More than half a million Rohingya have fled to Bangladesh since attacks by militants belonging to the Muslim minority on Myanmar police posts sparked brutal reprisals by security forces.
The refugees accuse Myanmar's army -- flanked by mobs of ethnic Rakhine -- of slaughtering them and burning their villages in a campaign which the United Nations says amounts to "ethnic cleansing".
Myanmar's military have blamed the unrest on the Rohingya.
Up to 15,000 people joined the demonstrations in Bangladesh's second largest city, police said, organised by hardline Islamist group Hefazat-e-Islam to protest against the killings of the Rohingya.
"We have also asked the government to train and arm the Rohingya so that they can liberate their homeland," he said.
Communities in Chittagong share close cultural, religious and linguistic ties with the Rohingya, and images on social media purportedly showing abuses against the Muslim minority in mainly Buddhist Myanmar have aroused strong sympathy in Bangladesh.

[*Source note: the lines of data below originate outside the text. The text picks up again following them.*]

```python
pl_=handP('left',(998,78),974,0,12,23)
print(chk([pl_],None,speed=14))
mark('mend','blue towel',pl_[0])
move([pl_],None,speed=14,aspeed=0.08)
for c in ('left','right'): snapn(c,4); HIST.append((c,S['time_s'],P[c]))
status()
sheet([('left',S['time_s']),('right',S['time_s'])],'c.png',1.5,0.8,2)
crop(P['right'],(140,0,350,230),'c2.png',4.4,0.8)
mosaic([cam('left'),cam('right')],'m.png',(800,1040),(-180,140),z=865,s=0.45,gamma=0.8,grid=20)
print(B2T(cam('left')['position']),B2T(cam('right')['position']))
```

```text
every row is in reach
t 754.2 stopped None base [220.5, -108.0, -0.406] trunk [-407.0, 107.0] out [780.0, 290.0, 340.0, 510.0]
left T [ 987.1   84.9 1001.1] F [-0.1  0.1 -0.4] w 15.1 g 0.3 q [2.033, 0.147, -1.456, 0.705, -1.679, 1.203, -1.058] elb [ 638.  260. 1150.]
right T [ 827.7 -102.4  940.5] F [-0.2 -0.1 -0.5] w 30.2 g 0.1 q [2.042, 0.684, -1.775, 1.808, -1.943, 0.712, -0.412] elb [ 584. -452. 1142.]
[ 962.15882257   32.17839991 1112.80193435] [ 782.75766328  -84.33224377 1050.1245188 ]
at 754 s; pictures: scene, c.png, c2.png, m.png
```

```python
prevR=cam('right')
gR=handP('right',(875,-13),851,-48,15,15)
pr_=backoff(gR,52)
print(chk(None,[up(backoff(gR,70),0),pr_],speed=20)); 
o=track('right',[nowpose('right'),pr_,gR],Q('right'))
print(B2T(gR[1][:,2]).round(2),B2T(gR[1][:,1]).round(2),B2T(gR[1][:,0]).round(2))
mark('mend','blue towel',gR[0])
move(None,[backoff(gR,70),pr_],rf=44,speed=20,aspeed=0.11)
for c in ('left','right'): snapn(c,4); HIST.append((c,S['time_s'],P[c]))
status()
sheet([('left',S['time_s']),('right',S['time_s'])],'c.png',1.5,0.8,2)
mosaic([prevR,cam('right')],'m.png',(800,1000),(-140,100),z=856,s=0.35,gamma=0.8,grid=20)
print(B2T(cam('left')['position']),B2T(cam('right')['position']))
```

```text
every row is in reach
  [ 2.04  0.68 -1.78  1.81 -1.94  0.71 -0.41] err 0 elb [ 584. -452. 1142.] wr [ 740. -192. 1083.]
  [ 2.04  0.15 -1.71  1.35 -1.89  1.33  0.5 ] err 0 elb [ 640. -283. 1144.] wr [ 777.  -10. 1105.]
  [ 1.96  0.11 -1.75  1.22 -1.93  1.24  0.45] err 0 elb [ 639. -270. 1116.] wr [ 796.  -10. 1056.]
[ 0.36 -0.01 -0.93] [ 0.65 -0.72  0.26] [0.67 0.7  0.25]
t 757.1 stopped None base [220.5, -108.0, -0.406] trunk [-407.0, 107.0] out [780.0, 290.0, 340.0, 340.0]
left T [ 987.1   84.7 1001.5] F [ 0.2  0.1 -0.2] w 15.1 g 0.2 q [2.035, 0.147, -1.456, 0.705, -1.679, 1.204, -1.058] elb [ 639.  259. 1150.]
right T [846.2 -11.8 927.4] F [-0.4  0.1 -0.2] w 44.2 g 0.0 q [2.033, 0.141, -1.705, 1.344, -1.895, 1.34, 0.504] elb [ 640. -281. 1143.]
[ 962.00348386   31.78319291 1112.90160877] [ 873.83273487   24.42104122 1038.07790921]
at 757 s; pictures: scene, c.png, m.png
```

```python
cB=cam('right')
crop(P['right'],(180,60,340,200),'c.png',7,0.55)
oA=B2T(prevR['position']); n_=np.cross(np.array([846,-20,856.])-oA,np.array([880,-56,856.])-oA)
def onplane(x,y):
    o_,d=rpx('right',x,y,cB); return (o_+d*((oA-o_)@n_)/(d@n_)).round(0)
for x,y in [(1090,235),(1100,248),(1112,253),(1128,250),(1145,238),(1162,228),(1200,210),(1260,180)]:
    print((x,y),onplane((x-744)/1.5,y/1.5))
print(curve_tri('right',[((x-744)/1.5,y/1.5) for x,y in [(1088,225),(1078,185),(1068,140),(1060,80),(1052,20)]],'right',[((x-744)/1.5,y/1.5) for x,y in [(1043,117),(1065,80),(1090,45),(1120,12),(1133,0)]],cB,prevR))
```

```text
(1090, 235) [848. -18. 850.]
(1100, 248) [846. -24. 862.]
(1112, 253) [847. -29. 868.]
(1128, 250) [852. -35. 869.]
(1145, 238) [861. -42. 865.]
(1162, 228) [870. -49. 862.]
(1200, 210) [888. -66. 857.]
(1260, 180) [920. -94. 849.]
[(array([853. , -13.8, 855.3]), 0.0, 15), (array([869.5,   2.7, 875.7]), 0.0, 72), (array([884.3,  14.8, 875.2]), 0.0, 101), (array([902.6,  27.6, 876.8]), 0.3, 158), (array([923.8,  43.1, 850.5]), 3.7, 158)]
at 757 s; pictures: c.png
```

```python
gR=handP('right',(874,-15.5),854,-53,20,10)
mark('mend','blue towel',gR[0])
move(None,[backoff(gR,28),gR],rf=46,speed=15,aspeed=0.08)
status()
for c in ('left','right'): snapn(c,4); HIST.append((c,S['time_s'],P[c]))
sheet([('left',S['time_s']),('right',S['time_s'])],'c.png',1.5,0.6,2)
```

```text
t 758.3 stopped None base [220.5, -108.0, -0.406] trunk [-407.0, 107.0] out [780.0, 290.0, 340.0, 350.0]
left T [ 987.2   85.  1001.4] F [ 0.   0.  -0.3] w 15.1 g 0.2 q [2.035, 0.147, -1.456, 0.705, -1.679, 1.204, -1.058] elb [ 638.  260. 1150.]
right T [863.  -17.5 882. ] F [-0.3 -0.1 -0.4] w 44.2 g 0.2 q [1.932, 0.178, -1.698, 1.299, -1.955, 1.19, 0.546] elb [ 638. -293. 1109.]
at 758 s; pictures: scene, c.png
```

Islamist parties, including Hefazat, have staged several demonstrations over the issue in recent weeks and some firebrand leaders have called on the government to go to war with Myanmar to liberate Rakhine for the persecuted Rohingya.
The plight of the Rohingya, a Muslim minority who are reviled and denied citizenship in Myanmar, has roused anger across the Islamic world, with protests held in Pakistan, Malaysia and Indonesia.
The influx has also put Bangladesh under immense strain, with the South Asian country already hosting at least 300,000 Rohingya refugees in squalid camps along its border with Myanmar before the latest surge in arrivals.